Jennifer Hillier

The pressure of expectation

Jul 27, 2011 | Uncategorized

One of my best friends is single, and the one question she hates – but gets asked all the time – is, “Are you seeing anybody?” She still hasn’t come up with a witty answer, because let’s face it, the question sucks. When you’re in your thirties, people expect you to at least be dating somebody. And once you’re dating, they’ll want to know when the wedding is. And once you’re married, when you’re going to have kids. And once you have a kid, when you’re going to have another.

Being single is like being an aspiring author. My first book just came out three weeks ago (so officially, I’m no longer “aspiring”), and although I’m still basking in the glow, the question I’ve been getting several times a day is, “When does your next book come out?” On the one hand, this question causes me great joy, because hey, I’m an author now! People are asking for my next book! But at the same time, it causes me great anxiety, because holy shit, I’m an author now! People are asking for my next book! 

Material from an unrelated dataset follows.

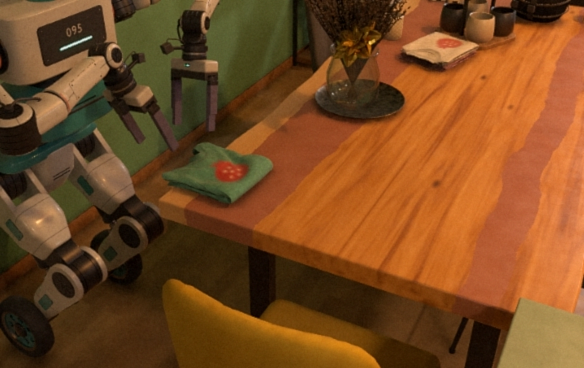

Writing a second book is nothing like writing the first. The first was all about me. Nobody was asking for it. I didn’t have an agent. I didn’t have a publisher. I didn’t have a deadline. The only thing I had was a story I desperately wanted to write, and so I wrote it, for myself, exactly the way I wanted to. And lo and behold, it got published! There is no prouder feeling than seeing that book on shelves, because succeed or fail, that book is the best book I could have written at the time.

With book two, there is a contract. The contract is for a book I haven’t finished yet. I do have a deadline, and now there are all kinds of expectations. It needs to be like CREEP, but better. It needs to be like CREEP, but unique in its own way. It needs to be like CREEP, without being CREEP. Which is hard to do, because I’m in a different place now. I’m no longer writing for an audience of one. I’m no longer writing from a place of desperation. I’m writing from a place of expectation, and that’s an entirely different kind of inspiration, because now I have readers, and they want more.

As writers, we have to get used to this, especially if we want a career. As soon as one book comes out, there will be pressure to produce another. And another. And if you’re a thriller writer like me, that pressure means a book every year, lest you risk losing your audience. That’s the job I signed up for. Rather happily, I might add. Expectations are not a bad thing. On the contrary, it means people are interested, and that’s a good thing.

But I can’t pretend there aren’t days when I still wish I was single.